The company will also confirm its Bayswater coal plant in NSW’s Hunter Valley will shut between 2030 and 2033. This is up to three years earlier than previously announced.
The developments come after Queensland Premier Annastacia Palaszczuk announced her state would end its “regular” reliance on coal by 2035, aided by a $62 billion package to boost renewable energy supply.
More on Australia’s energy transition here.
PM insists Optus pay for replacement passports as hack reveals legal holes
The government will overhaul the nation’s cybersecurity and privacy laws as the Optus hack of almost 10 million people reveals how metadata laws can be used to let telecommunications firms bank huge amounts of customers’ personal data.
Indicating fines for major data breaches will form part of the government’s response to the hack, Prime Minister Anthony Albanese said there needed to be “clear consequences” when companies failed to appropriately secure customer data.
The fallout from the Optus hack has grown, with state and federal governments demanding the company pay for replacement documents.Credit:Brook Mitchell
“Clearly, we need better national laws after a decade of inaction to manage the immense amount of data collected by companies about Australians,” Albanese told parliament yesterday.
“We are dealing with this issue, we know that it does need to be dealt with and we know that this has been an absolute priority for Australians.”
Optus last night revealed that almost 37,000 Medicare numbers were exposed in the hack, with 22,000 of those expired, and said affected people could replace them through Services Australia.
Read the full story here.
This morning’s headlines at a glance
Good morning and thanks for your company.
It’s Thursday, September 29. I’m Broede Carmody and I’ll be anchoring our live coverage for the first half of the day.
Here’s what you need to know before we get started.

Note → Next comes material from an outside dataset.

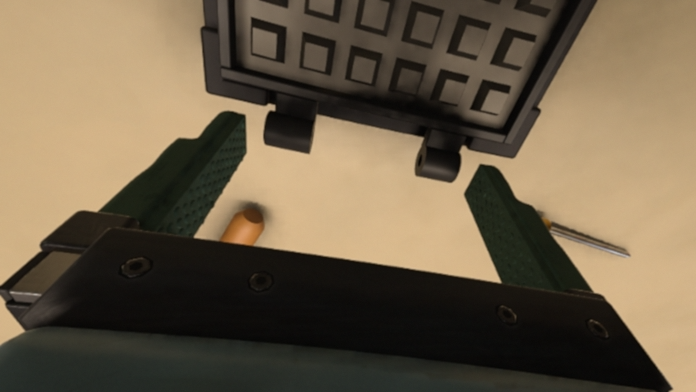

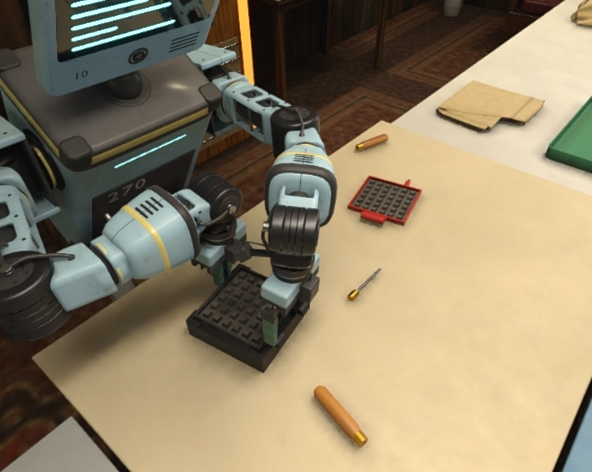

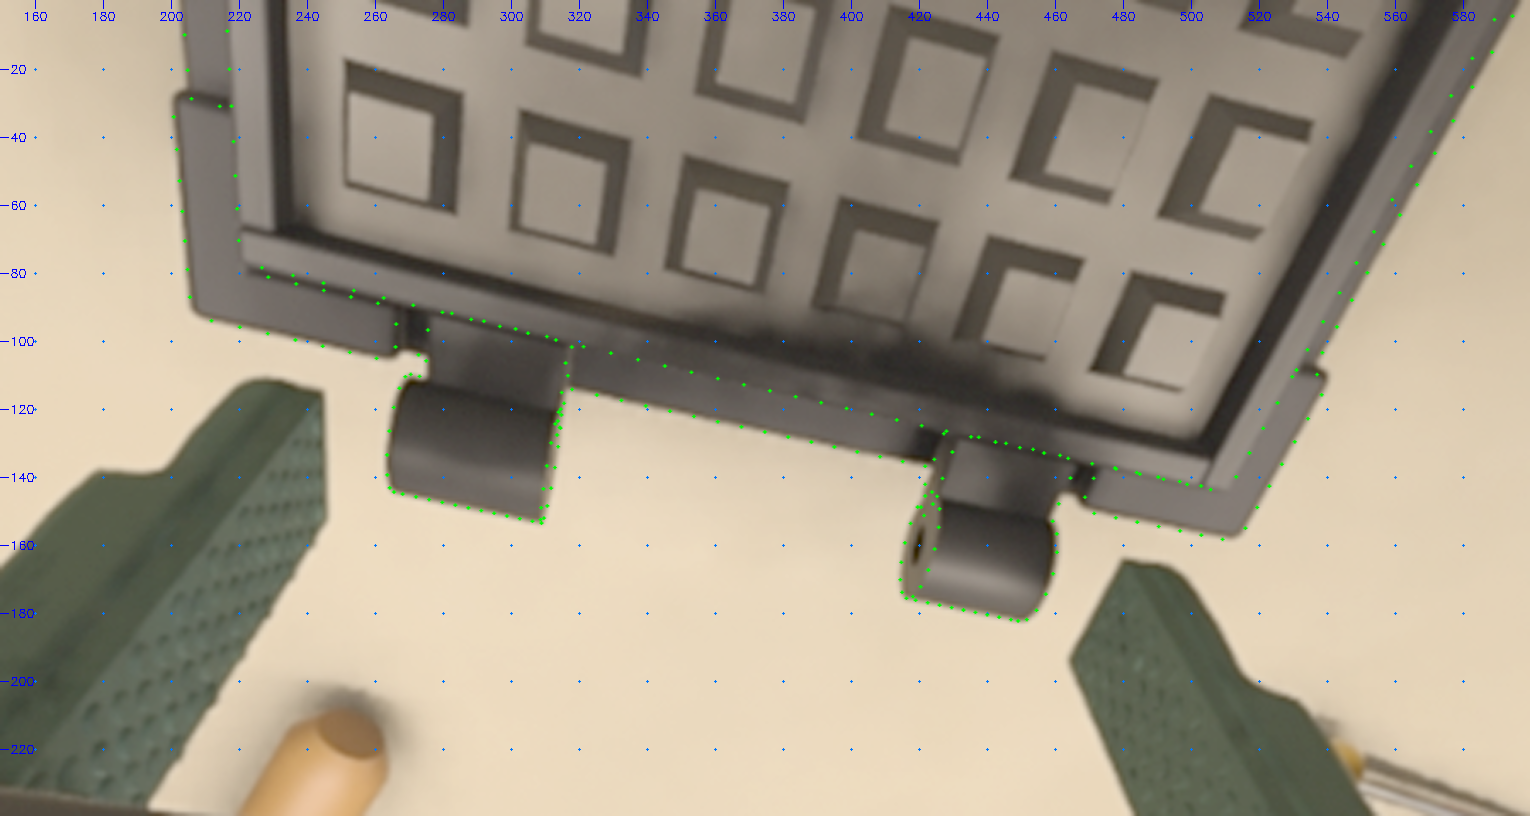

- The federal government has pledged to overhaul the nation’s cybersecurity and privacy laws in the wake of the Optus hack. The telecommunications giant last night revealed that almost 37,000 Medicare numbers were exposed in the hack. Of those, 22,000 have expired.
- Lisa Visentin writes that Greens leader Adam Bandt has conceded that he should have responded to a written complaint sent to him by an Aboriginal elder.
- AGL is expected to close two major coal-fired power plants in Victoria and NSW earlier than expected. Miki Perkins and Mike Foley have the full story.
- The temporary cut to the fuel excise was abolished last night. Authorities are asking consumers to report any instances of price gauging.
- And in case you missed it last night, Liberal senator Jane Hume has delivered an emotional speech flagging her change of heart when it comes to the issue of voluntary assisted dying. The Senate is debating a territory rights bill which would remove the restrictions on the ACT and the NT preventing them from passing legislation to allow voluntary assisted dying.